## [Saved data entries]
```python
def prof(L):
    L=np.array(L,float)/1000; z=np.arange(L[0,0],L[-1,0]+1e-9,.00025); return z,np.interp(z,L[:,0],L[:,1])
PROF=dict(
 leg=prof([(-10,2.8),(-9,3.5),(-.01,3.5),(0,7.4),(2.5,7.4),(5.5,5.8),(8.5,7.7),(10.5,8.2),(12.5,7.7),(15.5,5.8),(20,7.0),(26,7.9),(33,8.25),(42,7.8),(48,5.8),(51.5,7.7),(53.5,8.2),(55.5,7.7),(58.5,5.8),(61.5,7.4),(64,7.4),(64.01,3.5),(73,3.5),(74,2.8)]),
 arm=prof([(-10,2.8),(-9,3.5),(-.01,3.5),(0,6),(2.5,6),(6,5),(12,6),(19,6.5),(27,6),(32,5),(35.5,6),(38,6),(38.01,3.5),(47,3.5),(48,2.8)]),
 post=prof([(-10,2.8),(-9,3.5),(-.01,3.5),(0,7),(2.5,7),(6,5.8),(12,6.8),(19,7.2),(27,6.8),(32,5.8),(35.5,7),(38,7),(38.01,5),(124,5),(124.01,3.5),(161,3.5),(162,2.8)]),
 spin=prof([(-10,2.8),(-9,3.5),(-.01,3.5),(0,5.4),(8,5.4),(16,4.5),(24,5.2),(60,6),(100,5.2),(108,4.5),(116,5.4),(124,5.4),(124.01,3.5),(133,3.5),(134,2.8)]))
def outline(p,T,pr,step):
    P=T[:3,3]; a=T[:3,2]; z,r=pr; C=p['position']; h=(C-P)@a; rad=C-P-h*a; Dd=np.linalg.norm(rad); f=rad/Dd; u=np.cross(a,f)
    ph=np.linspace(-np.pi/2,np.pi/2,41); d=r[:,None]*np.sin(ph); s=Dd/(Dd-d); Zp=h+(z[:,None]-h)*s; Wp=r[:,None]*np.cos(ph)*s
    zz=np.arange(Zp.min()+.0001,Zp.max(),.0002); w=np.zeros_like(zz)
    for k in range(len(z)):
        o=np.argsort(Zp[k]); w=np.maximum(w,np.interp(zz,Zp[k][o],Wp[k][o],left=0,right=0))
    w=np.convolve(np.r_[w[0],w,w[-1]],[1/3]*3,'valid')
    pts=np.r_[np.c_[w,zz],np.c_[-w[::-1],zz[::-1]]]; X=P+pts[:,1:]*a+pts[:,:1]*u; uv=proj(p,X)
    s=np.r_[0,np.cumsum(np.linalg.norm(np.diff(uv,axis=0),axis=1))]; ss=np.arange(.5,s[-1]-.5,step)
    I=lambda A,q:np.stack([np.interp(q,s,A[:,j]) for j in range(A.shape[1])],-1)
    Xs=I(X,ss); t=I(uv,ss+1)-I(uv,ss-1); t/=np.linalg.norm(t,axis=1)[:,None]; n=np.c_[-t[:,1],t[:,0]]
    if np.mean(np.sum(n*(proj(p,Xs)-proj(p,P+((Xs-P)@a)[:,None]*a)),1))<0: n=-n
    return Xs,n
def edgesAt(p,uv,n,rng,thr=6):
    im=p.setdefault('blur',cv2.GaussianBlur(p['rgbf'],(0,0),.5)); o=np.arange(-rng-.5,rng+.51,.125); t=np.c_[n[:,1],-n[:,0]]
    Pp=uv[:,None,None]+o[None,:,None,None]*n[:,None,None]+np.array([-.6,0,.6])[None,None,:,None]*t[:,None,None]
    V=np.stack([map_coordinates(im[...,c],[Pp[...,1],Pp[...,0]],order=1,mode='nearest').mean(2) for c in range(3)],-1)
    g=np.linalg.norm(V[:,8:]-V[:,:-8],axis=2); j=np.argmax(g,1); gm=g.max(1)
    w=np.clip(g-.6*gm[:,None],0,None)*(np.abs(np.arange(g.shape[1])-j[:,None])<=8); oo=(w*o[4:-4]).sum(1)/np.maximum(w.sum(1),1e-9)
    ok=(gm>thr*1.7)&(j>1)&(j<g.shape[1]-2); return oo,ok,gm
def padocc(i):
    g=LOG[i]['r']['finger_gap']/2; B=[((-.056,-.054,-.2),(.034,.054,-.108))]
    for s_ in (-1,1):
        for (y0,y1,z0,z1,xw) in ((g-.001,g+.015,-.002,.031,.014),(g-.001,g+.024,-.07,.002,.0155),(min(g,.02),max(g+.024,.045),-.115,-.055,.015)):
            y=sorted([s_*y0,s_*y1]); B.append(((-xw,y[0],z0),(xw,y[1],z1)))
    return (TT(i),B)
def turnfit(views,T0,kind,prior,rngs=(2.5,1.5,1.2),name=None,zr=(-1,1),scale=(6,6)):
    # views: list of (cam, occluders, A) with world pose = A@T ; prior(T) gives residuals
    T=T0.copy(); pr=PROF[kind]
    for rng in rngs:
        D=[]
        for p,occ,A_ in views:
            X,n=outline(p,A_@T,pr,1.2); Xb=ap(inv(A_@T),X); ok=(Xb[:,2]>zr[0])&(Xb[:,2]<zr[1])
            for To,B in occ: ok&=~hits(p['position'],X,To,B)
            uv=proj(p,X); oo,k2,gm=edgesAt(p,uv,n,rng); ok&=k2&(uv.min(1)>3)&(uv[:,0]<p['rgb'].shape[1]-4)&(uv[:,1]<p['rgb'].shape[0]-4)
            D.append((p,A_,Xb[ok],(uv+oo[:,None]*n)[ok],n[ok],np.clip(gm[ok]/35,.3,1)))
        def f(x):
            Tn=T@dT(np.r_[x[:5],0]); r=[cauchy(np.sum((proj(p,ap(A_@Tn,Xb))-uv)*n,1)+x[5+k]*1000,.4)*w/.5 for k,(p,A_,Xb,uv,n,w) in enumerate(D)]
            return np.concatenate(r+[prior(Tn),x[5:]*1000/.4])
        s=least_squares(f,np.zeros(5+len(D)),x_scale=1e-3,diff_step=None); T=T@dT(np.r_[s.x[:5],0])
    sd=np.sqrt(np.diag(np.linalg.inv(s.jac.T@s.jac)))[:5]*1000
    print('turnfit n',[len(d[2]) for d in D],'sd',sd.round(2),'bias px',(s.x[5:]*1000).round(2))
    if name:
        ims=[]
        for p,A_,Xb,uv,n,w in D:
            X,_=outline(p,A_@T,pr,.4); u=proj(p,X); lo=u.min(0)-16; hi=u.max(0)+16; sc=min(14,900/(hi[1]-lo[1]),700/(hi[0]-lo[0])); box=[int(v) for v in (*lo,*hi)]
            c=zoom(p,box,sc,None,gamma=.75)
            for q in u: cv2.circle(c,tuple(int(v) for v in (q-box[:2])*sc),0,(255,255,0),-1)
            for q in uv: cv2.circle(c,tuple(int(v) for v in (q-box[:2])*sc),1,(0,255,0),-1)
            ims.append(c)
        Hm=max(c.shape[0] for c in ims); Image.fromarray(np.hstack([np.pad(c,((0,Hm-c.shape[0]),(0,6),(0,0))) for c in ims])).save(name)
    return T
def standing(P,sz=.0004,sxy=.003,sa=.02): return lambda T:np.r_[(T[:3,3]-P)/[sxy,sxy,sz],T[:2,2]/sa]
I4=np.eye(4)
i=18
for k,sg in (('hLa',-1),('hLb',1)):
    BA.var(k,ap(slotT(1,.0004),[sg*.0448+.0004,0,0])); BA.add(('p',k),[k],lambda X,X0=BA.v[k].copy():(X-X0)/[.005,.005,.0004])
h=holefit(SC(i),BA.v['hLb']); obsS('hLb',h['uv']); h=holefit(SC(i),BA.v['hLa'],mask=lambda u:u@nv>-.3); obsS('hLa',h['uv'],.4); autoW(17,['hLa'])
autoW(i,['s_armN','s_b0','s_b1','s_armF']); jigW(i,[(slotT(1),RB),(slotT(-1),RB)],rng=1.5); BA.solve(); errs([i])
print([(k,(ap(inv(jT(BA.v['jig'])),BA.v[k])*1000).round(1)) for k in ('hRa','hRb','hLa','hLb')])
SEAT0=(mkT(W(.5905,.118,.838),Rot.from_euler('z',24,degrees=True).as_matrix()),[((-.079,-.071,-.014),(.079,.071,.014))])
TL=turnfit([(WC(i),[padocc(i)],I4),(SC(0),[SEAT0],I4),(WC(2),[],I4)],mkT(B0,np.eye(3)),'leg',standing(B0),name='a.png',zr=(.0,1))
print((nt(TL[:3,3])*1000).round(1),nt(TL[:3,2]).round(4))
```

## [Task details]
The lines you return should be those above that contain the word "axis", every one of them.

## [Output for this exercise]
    s=np.r_[0,np.cumsum(np.linalg.norm(np.diff(uv,axis=0),axis=1))]; ss=np.arange(.5,s[-1]-.5,step)
    Xs=I(X,ss); t=I(uv,ss+1)-I(uv,ss-1); t/=np.linalg.norm(t,axis=1)[:,None]; n=np.c_[-t[:,1],t[:,0]]
    g=np.linalg.norm(V[:,8:]-V[:,:-8],axis=2); j=np.argmax(g,1); gm=g.max(1)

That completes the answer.